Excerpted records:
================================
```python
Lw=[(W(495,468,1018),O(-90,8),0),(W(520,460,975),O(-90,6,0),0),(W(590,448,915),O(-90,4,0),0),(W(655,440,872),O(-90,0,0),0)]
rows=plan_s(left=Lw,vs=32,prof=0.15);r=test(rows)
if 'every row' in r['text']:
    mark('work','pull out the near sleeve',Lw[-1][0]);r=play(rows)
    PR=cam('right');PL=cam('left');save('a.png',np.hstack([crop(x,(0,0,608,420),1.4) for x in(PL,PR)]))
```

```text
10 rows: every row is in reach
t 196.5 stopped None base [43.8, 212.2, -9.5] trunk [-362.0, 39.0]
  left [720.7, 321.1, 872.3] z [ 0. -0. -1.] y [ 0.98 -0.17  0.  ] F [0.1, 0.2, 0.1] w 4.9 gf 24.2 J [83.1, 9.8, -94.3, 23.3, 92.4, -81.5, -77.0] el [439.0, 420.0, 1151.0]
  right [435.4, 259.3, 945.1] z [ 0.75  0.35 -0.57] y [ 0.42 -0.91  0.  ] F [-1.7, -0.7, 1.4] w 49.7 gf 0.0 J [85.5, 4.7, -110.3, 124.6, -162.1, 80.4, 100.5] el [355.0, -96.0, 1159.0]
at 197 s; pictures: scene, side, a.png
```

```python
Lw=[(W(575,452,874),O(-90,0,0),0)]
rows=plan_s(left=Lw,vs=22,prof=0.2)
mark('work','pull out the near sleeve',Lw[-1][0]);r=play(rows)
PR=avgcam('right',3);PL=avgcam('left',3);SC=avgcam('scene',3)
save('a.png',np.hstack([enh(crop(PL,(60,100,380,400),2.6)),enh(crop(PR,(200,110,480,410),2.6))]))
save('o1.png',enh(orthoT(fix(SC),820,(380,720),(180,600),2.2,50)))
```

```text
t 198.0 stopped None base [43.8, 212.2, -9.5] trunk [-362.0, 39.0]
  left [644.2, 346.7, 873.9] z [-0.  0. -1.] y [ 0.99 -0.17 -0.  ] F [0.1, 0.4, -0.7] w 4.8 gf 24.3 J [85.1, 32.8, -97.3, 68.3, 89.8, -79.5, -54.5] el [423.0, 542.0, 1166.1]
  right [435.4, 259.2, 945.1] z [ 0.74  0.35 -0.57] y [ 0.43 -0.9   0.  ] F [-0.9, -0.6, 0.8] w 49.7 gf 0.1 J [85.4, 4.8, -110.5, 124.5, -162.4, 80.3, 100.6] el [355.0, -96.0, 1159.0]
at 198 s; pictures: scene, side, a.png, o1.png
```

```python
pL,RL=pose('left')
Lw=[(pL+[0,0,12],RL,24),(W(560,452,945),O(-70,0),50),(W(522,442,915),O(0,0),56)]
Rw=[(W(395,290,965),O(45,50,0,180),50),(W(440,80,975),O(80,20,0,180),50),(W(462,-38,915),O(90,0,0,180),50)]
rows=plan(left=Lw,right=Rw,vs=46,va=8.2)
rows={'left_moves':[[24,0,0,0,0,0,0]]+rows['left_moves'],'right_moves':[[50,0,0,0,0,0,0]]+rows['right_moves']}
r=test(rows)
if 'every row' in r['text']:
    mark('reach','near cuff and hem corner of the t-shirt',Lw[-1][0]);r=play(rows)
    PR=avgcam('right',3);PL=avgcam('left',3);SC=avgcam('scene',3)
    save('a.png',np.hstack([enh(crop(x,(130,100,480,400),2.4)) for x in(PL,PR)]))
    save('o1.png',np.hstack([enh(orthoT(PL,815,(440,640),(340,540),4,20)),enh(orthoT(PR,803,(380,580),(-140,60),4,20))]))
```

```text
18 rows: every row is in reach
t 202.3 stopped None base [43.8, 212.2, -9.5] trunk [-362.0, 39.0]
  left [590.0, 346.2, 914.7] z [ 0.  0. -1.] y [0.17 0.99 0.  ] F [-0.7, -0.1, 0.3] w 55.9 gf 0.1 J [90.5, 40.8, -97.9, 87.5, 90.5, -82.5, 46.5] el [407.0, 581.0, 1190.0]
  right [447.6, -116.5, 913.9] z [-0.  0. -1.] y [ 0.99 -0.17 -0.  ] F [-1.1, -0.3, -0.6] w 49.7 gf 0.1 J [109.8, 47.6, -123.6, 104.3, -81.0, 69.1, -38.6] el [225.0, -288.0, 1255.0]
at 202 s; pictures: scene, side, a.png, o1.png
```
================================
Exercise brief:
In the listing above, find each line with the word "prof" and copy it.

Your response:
rows=plan_s(left=Lw,vs=32,prof=0.15);r=test(rows)
rows=plan_s(left=Lw,vs=22,prof=0.2)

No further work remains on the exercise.